When the opera postponed its season, they still wanted to keep live opera in the city, where it has been performed since the 1790s, making it the oldest one in the U.S. to regularly do so. The New Orleans Opera Association was founded in 1943.
And that’s where Opera on Tap – In Our Yard! and Emily make a difference.
Opera on Tap – In Our Yard! is a variation of Opera on Tap, a longtime program – and a favorite — that brings opera out of the theater and into sometimes unorthodox settings, such as a bar.
The difference and name change came about because the concert series moved to the yard at the Women’s Opera Guild’s beautiful 19th-century home.
The first concert Oct. 24 was “Sing It Sister!”, celebrating the 19th Amendment, which gave women the right to vote.

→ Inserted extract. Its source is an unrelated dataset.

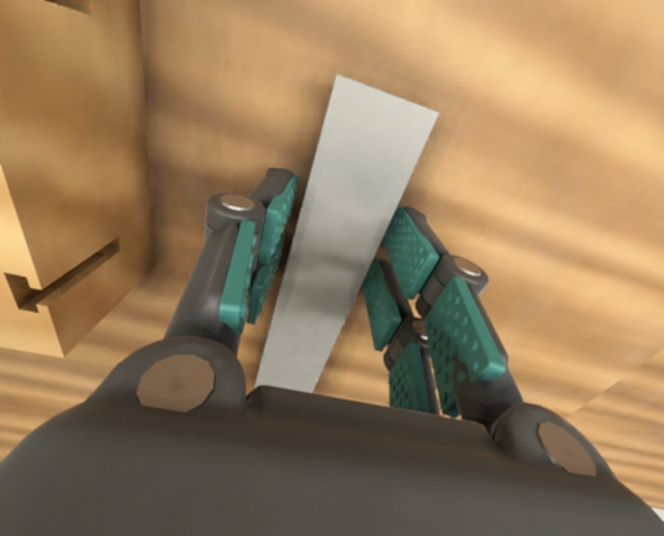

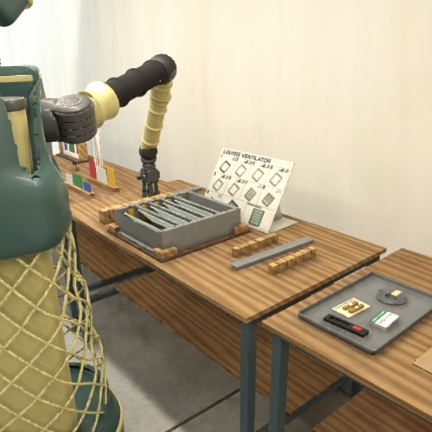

On Oct. 31, the concert was “Sinister Saturday!”, featuring music about witches, fairy-tale characters and other creatures.
Emily was prepared.
“I had to familiarize myself with all guidelines relevant to our event,” said Emily. “This included guidelines from AGMA (American Guild of Musical Artists) and OSHA (Occupational Safety and Health Administration), as well as local guidelines.”
She then implemented them for the concert, which held only 100 people due to local guidelines.
“I ensured there were appropriate traffic patterns for guests’ entrances and exits, enough sanitization stations present, bathrooms were being cleaned between every use, and all present were not only COVID symptom free, but also staying socially distant and masked,” said Emily.
“We also changed and disinfected all equipment being used by singers between each person.”
The opera had a team of four, including Emily: One on bathroom duty, one monitoring the entrance gate and taking temperatures, and the third changing and disinfecting equipment for the singers, with Emily supervising to make sure everything was in compliance at all times.
The opera also made sure to have at least twice the amount of PPEs than everyone present at the venue.
“Another large concern was making sure our singers could perform without having to use masks,” said Emily. “Following the AGMA union guidelines, we needed four feet of social distancing behind and on the sides of each performer, as well as 15 feet in front of them. This is in addition to making sure the event was taking place outside.”
Because the event was so small, Emily was not hired as the stage manager, but as the COVID-19 compliance officer.
It makes sense.
“As a stage manager your first priority is safety, after that is the integrity and running of the production. I’ve taken courses in both physical and emotional safety, so shifting my brain to health felt natural,” said Emily.
“The big hurdle was making sure I knew exactly what the new health expectations were since our world is now changing so rapidly.”
Emily emphasized that because a COVID compliance officer has a lot of moving parts, the position should not be combined with any other one.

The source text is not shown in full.